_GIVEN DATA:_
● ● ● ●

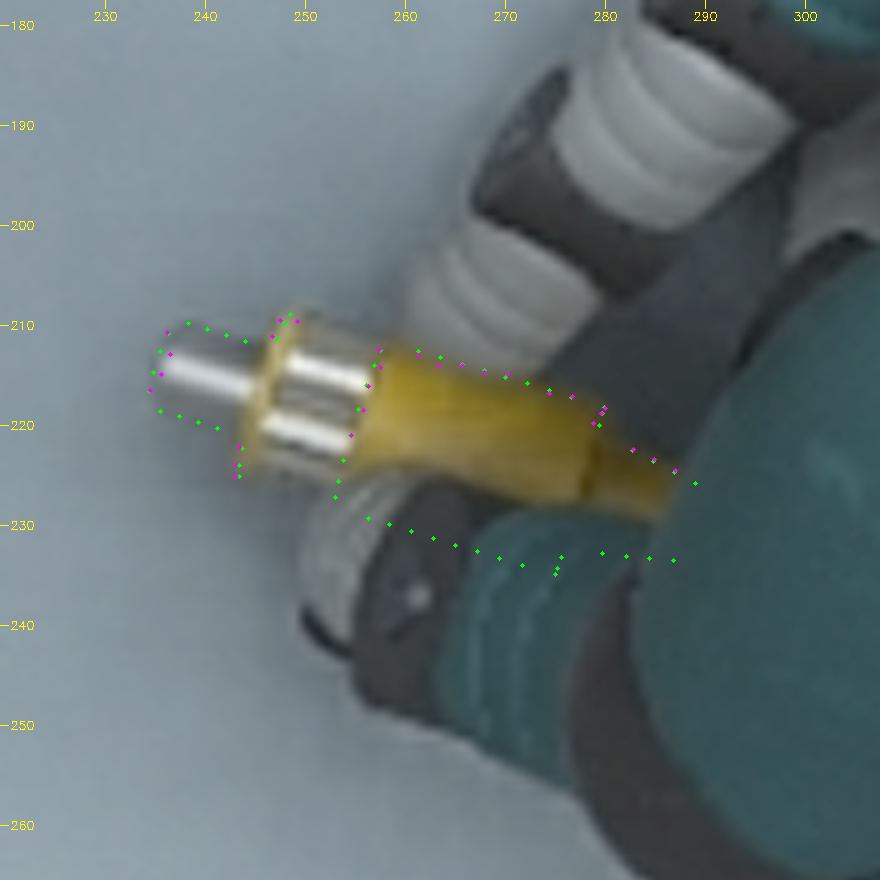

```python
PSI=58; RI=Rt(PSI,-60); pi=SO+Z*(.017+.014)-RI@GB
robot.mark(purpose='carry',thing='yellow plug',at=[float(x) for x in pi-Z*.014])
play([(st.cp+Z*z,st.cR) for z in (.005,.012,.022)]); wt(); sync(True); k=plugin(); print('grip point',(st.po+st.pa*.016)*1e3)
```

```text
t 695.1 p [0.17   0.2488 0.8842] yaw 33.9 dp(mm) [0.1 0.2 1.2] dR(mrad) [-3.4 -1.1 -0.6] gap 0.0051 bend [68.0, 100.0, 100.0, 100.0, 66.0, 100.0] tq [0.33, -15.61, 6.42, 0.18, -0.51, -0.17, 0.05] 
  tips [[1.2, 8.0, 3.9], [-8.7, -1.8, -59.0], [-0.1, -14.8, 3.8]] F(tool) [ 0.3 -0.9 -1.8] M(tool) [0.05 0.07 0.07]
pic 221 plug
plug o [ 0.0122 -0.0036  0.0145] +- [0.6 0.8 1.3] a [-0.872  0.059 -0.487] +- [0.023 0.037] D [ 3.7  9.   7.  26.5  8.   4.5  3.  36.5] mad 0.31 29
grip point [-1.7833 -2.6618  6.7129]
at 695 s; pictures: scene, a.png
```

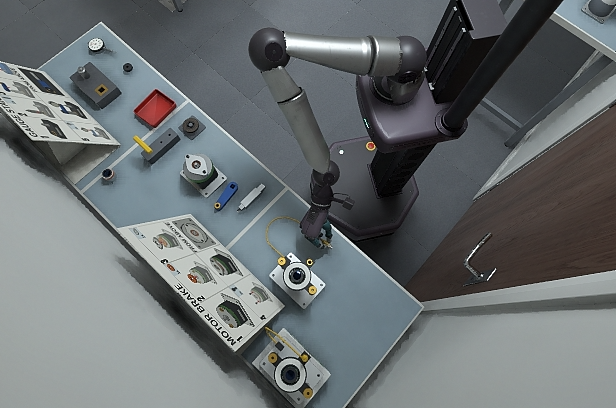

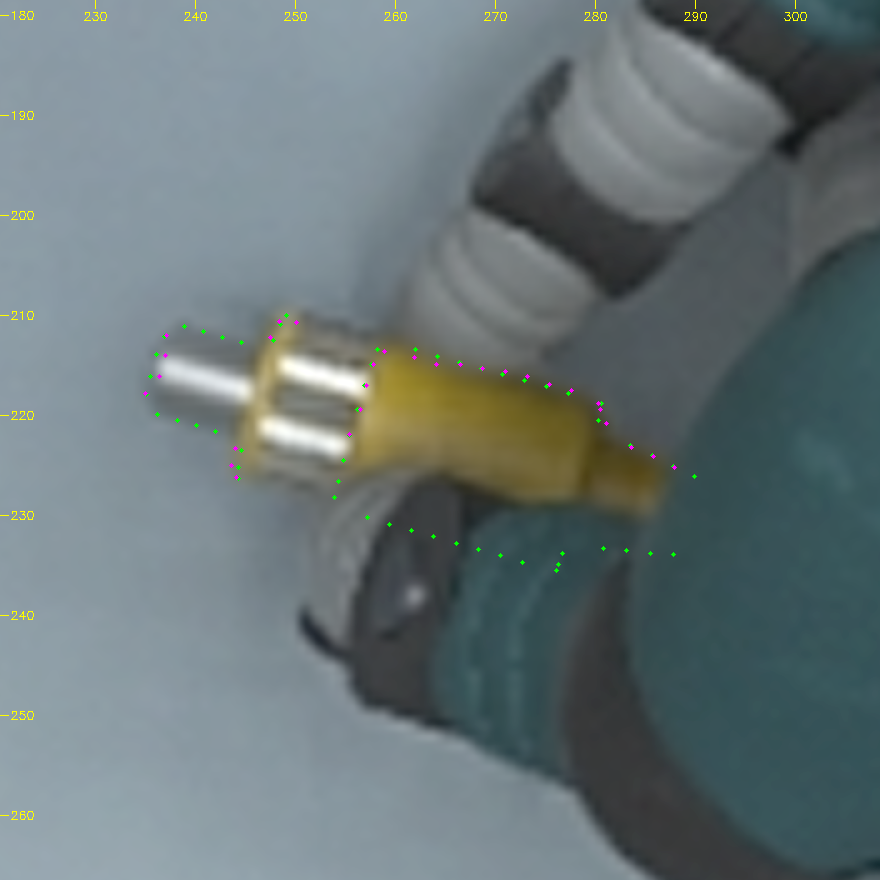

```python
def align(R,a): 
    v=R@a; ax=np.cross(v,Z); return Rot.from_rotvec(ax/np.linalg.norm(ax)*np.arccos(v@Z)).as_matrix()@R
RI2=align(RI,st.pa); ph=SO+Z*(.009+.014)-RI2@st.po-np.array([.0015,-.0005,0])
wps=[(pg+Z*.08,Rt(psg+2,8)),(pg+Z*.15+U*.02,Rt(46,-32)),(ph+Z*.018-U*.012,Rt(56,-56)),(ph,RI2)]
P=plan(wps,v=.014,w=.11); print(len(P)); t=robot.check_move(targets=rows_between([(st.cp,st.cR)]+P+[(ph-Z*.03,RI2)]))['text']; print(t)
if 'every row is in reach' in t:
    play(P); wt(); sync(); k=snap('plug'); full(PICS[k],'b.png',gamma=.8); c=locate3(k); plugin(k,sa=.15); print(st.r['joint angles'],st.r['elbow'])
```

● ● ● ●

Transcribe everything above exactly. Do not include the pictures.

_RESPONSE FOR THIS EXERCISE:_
```python
PSI=58; RI=Rt(PSI,-60); pi=SO+Z*(.017+.014)-RI@GB
robot.mark(purpose='carry',thing='yellow plug',at=[float(x) for x in pi-Z*.014])
play([(st.cp+Z*z,st.cR) for z in (.005,.012,.022)]); wt(); sync(True); k=plugin(); print('grip point',(st.po+st.pa*.016)*1e3)
```

```text
t 695.1 p [0.17   0.2488 0.8842] yaw 33.9 dp(mm) [0.1 0.2 1.2] dR(mrad) [-3.4 -1.1 -0.6] gap 0.0051 bend [68.0, 100.0, 100.0, 100.0, 66.0, 100.0] tq [0.33, -15.61, 6.42, 0.18, -0.51, -0.17, 0.05] 
  tips [[1.2, 8.0, 3.9], [-8.7, -1.8, -59.0], [-0.1, -14.8, 3.8]] F(tool) [ 0.3 -0.9 -1.8] M(tool) [0.05 0.07 0.07]
pic 221 plug
plug o [ 0.0122 -0.0036  0.0145] +- [0.6 0.8 1.3] a [-0.872  0.059 -0.487] +- [0.023 0.037] D [ 3.7  9.   7.  26.5  8.   4.5  3.  36.5] mad 0.31 29
grip point [-1.7833 -2.6618  6.7129]
at 695 s; pictures: scene, a.png
```



```python
def align(R,a): 
    v=R@a; ax=np.cross(v,Z); return Rot.from_rotvec(ax/np.linalg.norm(ax)*np.arccos(v@Z)).as_matrix()@R
RI2=align(RI,st.pa); ph=SO+Z*(.009+.014)-RI2@st.po-np.array([.0015,-.0005,0])
wps=[(pg+Z*.08,Rt(psg+2,8)),(pg+Z*.15+U*.02,Rt(46,-32)),(ph+Z*.018-U*.012,Rt(56,-56)),(ph,RI2)]
P=plan(wps,v=.014,w=.11); print(len(P)); t=robot.check_move(targets=rows_between([(st.cp,st.cR)]+P+[(ph-Z*.03,RI2)]))['text']; print(t)
if 'every row is in reach' in t:
    play(P); wt(); sync(); k=snap('plug'); full(PICS[k],'b.png',gamma=.8); c=locate3(k); plugin(k,sa=.15); print(st.r['joint angles'],st.r['elbow'])
```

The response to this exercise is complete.